Он посмотрел, как она пила и потом крошила хлеб, отламывая его маленькими кусочками.
— Все наблюдаешь, интересно? — сказала она с усмешкой, подперев щеку рукой.
— Да нет, — сказал Дмитрий спокойно и задумчиво.
— А чего ходишь? Ну, чего ходишь? — Солонцова отодвинула бутылку и стаканы, придвинула тарелку с капустой и стала хрустеть ею. От выпитой водки лицо женщины порозовело, оживилось и глаза еще посветлели.
До войны она была угловатой девчонкой, особенно рядом со старшей сестрой, и всегда ей по-девчоночьи завидовала. К сестре приходили взрослые товарищи, спорили, читали стихи. Они не обращали на нее, на девочку, никакого внимания, и это ее больно, по-детски, задевало.
Солонцова усмехнулась, слегка нахмурилась и выпила. Она пьянела и делалась теплее, словно оттаивала изнутри. Теплели, чуть начинали щуриться ее прозрачные, точно промытые, глаза. Они становились беспомощными, обиженными, как у ребенка. Все угловатое, резкое, выпиравшее из нее, куда-то исчезало, и Дмитрия охватило желание приласкать, утешить. Солонцова почувствовала — выпрямила голову, и глаза у нее стали колючими. Она, уже назло ему, налила. Не спуская взгляда, выпила, потянула в рот капусты, ухватив ее щепоткой, и стала сосредоточенно жевать, шевеля влажными, чуть припухшими губами.

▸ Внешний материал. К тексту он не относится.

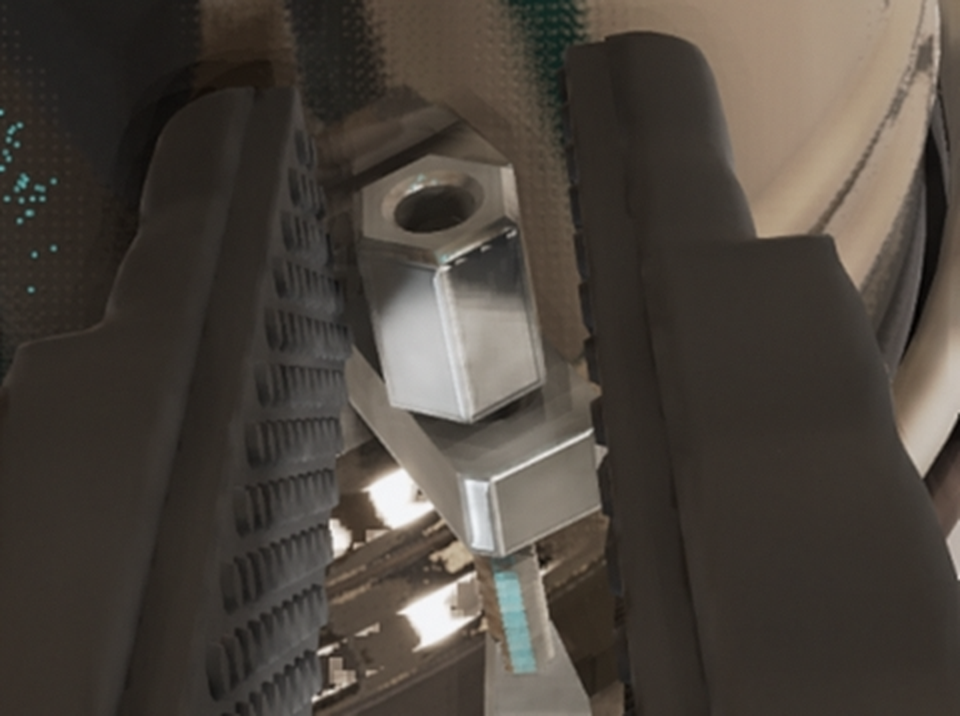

— Зачем ты это? — не выдержал Дмитрий. — Кому хуже делаешь?
— А тебе что за дело?
— У тебя ведь ребенок.
Солонцова поглядела на Дмитрия, длинно и старательно выругалась. Она была сейчас неприятна, и Дмитрий встал, потянул пальто с вешалки. Когда он стал одеваться, женщина опустила голову на стол, на руки — ей хотелось плакать. «И пусть, пусть уходит. Лучше сразу. И для Васька лучше, нечего душу мальчонке бередить. Надумал вон, дяденьку ему надо, платье купить. Купим, все, сына, купим. Только ничего не нужно, никакого дяденьки. Без него проживем. Ходит, ходит, всю душу вымотал. Все знает ведь. Ему, конечно, не все равно, кто отец моего сына, про себя небось думает, нельзя об этом не думать, а ходит. И никогда ничего не спрашивает. Почему? Что за человек? Не могу же я ему нравиться. Ходит, ходит. И зачем человеку столько муки? Не должно так быть… Пусть бы никто не трогал. Ну живу, выпью, ну кому я мешаю? Я же тихо».